Nel caso di azienda di cui alla lettera d) dell'art. 177 c.c., lo scioglimento della comunione può essere deciso, per accordo dei coniugi, osservata la forma prevista dall'art. 162 c.c.


Art. 337 sexies c.c. (l'assegnazione della casa famigliare)
Il godimento della casa familiare è attribuito tenendo prioritariamente conto dell'interesse dei figli. Dell'assegnazione il giudice tiene conto nella regolazione dei rapporti economici tra i genitori, considerato l'eventuale titolo di proprietà. Il diritto al godimento della casa familiare viene meno nel caso che l'assegnatario non abiti o cessi di abitare stabilmente nella casa familiare o conviva more uxorio o contragga nuovo matrimonio. Il provvedimento di assegnazione e quello di revoca sono trascrivibili e opponibili a terzi ai sensi dell'art.2643 c.c.
In presenza di figli minori, ciascuno dei genitori è obbligato a comunicare all'altro, entro il termine perentorio di trenta giorni, l'avvenuto cambiamento di residenza o di domicilio. La mancata comunicazione obbliga al risarcimento del danno eventualmente verificatosi a carico del coniuge o dei figli per la difficoltà di reperire il soggetto (Articolo inserito dall'art.55 D. Lg. 28/12/2013 n.154 con decorrenza 07/02/2014).
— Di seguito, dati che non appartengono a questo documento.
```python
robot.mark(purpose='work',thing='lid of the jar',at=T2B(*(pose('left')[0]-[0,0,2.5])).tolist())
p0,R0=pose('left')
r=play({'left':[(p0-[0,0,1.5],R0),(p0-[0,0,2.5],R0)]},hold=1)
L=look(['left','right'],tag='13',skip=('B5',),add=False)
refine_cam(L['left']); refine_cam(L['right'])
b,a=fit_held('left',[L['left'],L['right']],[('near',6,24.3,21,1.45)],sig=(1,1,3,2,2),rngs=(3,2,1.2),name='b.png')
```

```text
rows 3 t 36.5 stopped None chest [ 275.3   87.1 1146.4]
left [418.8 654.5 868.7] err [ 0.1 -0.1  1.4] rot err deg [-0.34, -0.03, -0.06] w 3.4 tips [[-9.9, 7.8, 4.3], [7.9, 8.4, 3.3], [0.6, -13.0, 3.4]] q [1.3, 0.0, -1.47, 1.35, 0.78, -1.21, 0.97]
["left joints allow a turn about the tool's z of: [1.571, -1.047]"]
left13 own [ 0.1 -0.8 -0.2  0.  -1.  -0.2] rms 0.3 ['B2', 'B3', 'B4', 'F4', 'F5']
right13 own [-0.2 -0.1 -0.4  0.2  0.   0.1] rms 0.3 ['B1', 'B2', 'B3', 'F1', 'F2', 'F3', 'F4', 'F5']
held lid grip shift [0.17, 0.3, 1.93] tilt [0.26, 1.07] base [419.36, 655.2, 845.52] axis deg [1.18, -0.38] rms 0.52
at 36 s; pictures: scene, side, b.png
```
N.B. Gli articoli da 155 bis a 155 sexies sono stati abrogati dall'art. 106 D. Lg. 28/12/2013 n.154 e sostituiti dagli artt. 337 bis e ss. c.c.


*****


LA COMUNIONE DEI BENI ED IL SUO SCIOGLIMENTO


Salvo diverso accordo tra i coniugi, i rapporti economici sono regolati dalle norme del codice civile sulla comunione legale dei beni. Il diverso accordo prevede invece la separazione dei beni.
La comunione dei beni è definita - appunto - legale perché trova applicazione per espressa disposizione del legislatore, le cui caratteristiche sono: 1) la non universalità, visto che non riguarda tutti i beni dei coniugi; 2) la non necessarietà, visto che i coniugi possono optare per il regime della separazione dei beni; 3)  la vincolatività dato che ciascun coniuge perde la propria autonomia.
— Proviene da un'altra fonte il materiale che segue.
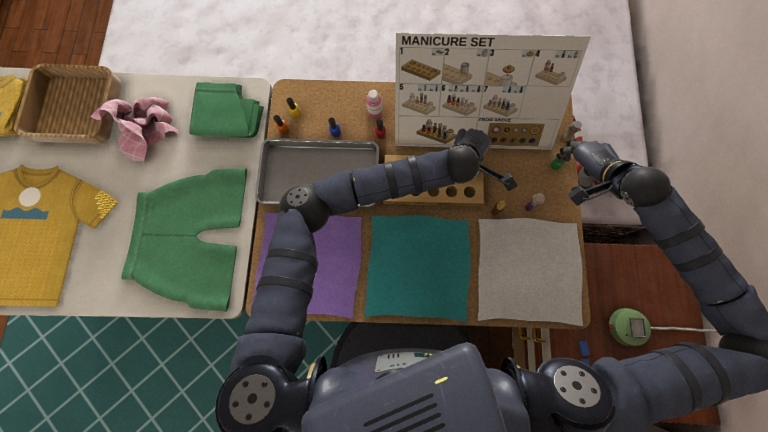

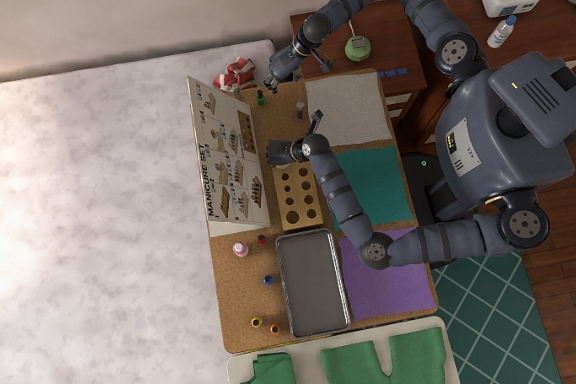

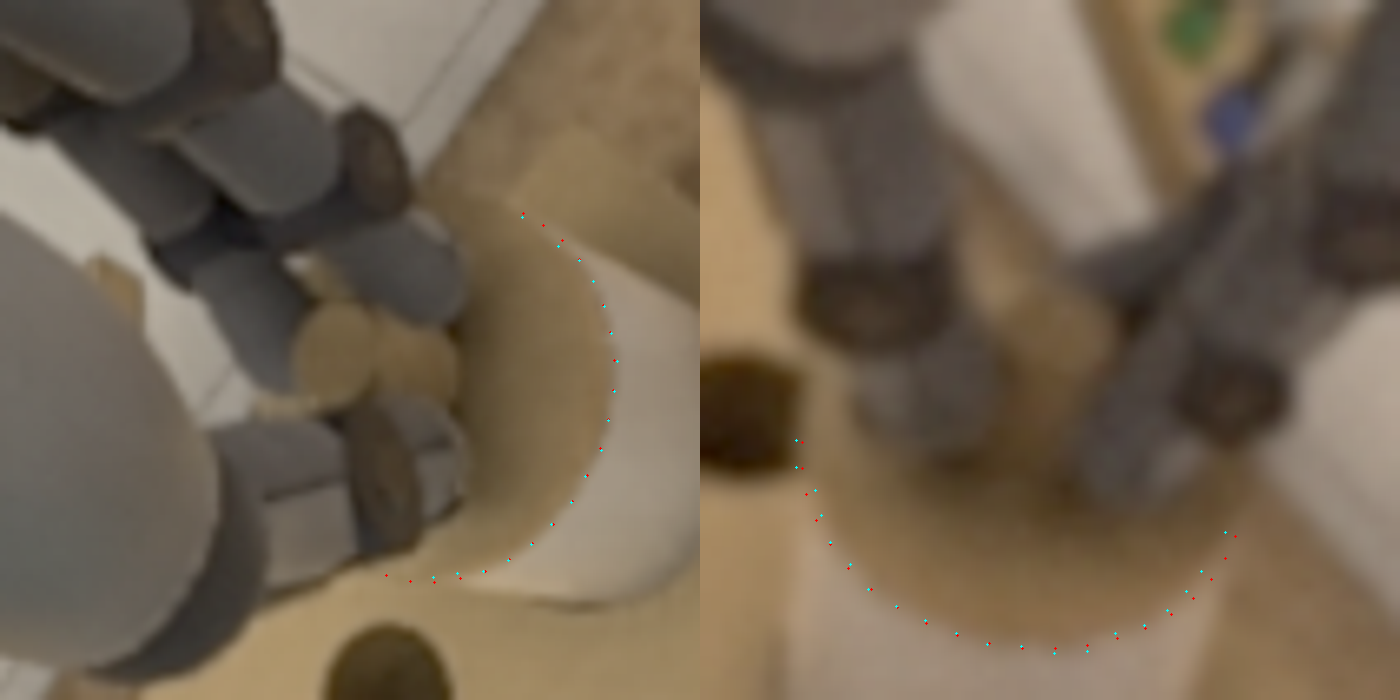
A questo riguardo precisa l'art. 177 c.c.: costituiscono oggetto di comunione gli acquisti fatti dai coniugi insieme o separatamente in costanza di matrimonio, ad esclusione dei beni strettamente personali; i frutti dei beni propri di ciascun coniuge percepiti e non ancora consumati alla data di scioglimento della comunione; i proventi dell'attività lavorativa di ciascun coniuge non ancora consumati alla data di scioglimento della comunione; le aziende gestite da entrambi i coniugi e costituite dopo la celebrazione del matrimonio.

Ai sensi del successivo art. 191 c.c. la coniunione legale dei beni si scioglie: in seguito alla dichiarazione di assenza o di morte presunta di uno dei coniugi; per effetto dell'annullamento / scioglimento / cessazione degli effetti civili del matrimonio; per effetto della separazione dei coniugi (ovvero col passaggio in giudicato della sentenza di separazione); per l'intervenuto mutamento della convenzione patrimoniale.
Altrimenti detto, quando lo scioglimento del vincolo coniugale (divorzio) sia preceduto dalla separazione dei coniugi, col passaggio in giudicato della sentenza che ha deciso la causa di separazione viene a cessare automaticamente anche la comunione dei beni. 
Occorre precisare che la domanda di scioglimento della comunione può essere proposta anche in pendenza della causa di separazione, ma l'effettivo scioglimento della comunione si avrà comunque solo dopo il passaggio in giudicato della sentenza che ha deciso la separazione (cfr. Cass. Civ. dd. 26/02/2010, n.4757).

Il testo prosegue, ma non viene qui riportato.